Отыскали больницу, тут же и супруга нашлась. Старики маленечко побеседовали, дяде Васе велено было немедленно возвращаться домой и встречать тетю Таю. Так закончился этот нервический эпизод. Я звонил в милицию, полузабытым родственникам и знакомым, виновато давал «отбой», а дядя Вася возбужденно и весело мешал мне.
– Представляешь, – рассказывал он, едва сдерживая радостный смех, – она говорит: «Ты все-таки поехал к Пучкову?» Я говорю: «Поехал». А она: «И Валентина там была?» Я говорю: «А как же!» Она тогда: «Ну и как она?» Я говорю: «Почти не изменилась». Таисья аж чуть не взвыла. «Ты, – говорит, – и прежде ей шоколадки покупал, а мне – ландрин»… Ну, ничего, обошлось…
– Какая Валентина?
– Не помнишь, что ли? А! Это до тебя было. Когда мы в Москву приехали, у Таисьи подруга завелась, Валентина, ну она и давай меня к этой подруге ревновать – та уж и замуж вышла, а эта всё… Ландрин какой-то…
– Когда ж это было?
– Это?.. Году, наверное, в двадцать восьмом.
– И что, с тех пор так и тянется?
– Нуда: то к Валентине, то еще к кому. Валентины-то я лет пятьдесят не видел – она теперь согнутая вся, с клюшкой, а тогда – ничего была.
– И не тяжело, дядя Вась?
– Чего?
– Ну, терпеть все это?
– А чего тут тяжелого: жена – она и есть жена, мы с ней уже седьмой десяток вместе живем… С ней-то легко, а вот со мною… Я же одно время знаешь до чего допился?.. А-а, то-то же. В общем, стали ко мне являться лукашки да окаяшки. Как надерусь, они и являются.
– Что, с копытами и рогами?
– Насчет этого не скажу: на ногах – штиблеты, а волос у них кучерявый, так что не разглядел, да и хвостов не видал – при костюмах ведь, но в остальном – носатые и серой воняют, вот, брат!.. Один, кстати, сильно похож был на председателя худсовета, которому Таисья картины сдавала. Он всё пейзажи не любил, заводы всё требовал, фабрики… да. Ну, это так, к слову. Однажды я, знаешь, психанул на них, а они народ такой, всё, бывало, посмеиваются да ухмыляются, – ну, психанул, стало быть: схватил топор и ка-ак хрястну! Что тут бы-ыло!.. Искры, огонь, дым… Оказалось, по телевизору саданул. Ну, выкинул телевизор. И этих, знаешь, сразу же поубавилось. Сильно поубавилось… Вот, брат… Так что несладко ей со мною пришлось, несладко. Однако шестьдесят лет прожили. Это вы, нынешние: чуть что не так – побоку, разошлись, как в море корабли. А чего расходиться-то? Это ж – крест: взвалил на себя – и неси, до упора неси, до конца. Чего его сбрасывать-то? Увидишь какой поменьше, думаешь: о, возьму его!
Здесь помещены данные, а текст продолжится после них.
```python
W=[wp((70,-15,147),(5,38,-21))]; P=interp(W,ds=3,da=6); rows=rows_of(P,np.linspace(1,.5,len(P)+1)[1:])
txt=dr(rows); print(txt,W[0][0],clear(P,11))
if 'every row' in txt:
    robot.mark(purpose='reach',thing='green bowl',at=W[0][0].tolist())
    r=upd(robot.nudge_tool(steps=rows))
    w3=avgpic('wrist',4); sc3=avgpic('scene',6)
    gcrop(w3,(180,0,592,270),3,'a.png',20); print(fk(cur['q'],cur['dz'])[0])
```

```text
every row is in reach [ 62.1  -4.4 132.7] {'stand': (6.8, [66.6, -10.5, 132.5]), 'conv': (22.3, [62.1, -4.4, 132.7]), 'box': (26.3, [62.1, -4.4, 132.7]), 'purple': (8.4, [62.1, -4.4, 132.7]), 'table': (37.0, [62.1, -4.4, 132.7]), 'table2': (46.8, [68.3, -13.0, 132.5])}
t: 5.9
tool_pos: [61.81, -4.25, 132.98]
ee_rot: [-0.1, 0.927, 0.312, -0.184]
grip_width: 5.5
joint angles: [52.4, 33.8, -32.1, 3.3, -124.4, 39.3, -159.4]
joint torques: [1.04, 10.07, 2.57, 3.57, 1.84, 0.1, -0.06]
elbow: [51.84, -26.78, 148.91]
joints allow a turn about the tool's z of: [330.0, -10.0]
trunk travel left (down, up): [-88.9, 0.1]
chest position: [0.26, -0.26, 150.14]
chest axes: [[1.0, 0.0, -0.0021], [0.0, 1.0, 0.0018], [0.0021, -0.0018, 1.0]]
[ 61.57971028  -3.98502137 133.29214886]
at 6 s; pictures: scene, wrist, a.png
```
Сбросишь свой, новый подхватишь, а он хоть и поменьше, зато из чугуна. Потом глядь – еще меньше: цап его – а он вовсе свинцовый. Сменяешь на пенопластовый, а тот – орясина – за все кусты задевает. Снова какой-нибудь деревянный подберешь – ан весь в занозах… Так что тащи, что дали, и не рыпайся: браки совершаются на небесах – это мне Таисья сказала, когда я начал ее… это… уговаривать… Мы ж с ней на дороге лесной сошлись: я из дома сбежал, учиться двинул, а у нее родителей шлепнули, вот и шастала, неприкаянная… Было нам тогда по пятнадцать лет. Ну на небесах, говорю, так на небесах: зашли в церковь, обвенчались, вот и живем с тех пор. А насчет разных там выкрутасов вроде больницы этой – ерунда, на ход поршней не влияет. Как наставлял меня тот священник – ну, который венчал нас: «Женщина – сосуд слабый, немощный, ты уж побереги ее». Так что извини и спасибо.
Мы попрощались, и дядя Вася ушел. Через несколько минут позвонила мне тетя Тая. Попросила прощения за то, что «по своей бабьей глупости» – ее слова – доставила столько хлопот мне и Василию – «человеку великодушному и благородному». «Вы знаете, – сказала она, – кроме меня, никто и не ведает, как он прекрасен и чист, – я ведь и мизинца его недостойна…»
Так что же соединило этих столь непохожих людей на весь их жизненный срок?.. Во времена, когда семья все более и более напоминает собой поле бессмысленной и жестокой битвы, супружество дяди Васи и тети Таи изумляет своею едва ли не фатальной надежностью.
Дело тут, думается, вот в чем: они верили, что браки совершаются на небесах, потому их брак на небе и совершился.
Шел третий день…
Маленький этот институт занимал первый этаж старого арбатского дома. Собственно, институт давно уже был присоединен на правах филиала к другому, значительно более солидному, но благодаря, вероятно, территориальной автономии сохранил свой уклад и свою вывеску с длинным названием.
Человек, впервые попавший сюда, – скажем, новый курьер из министерства или провинциальный командированный, – распахнув двери, застывал обыкновенно на месте, пораженный богатством и разнообразием флоры: цветы пышно вздымались на подоконниках, гирляндами ползли по стенам и потолку, свисали со стеллажей и шкафов.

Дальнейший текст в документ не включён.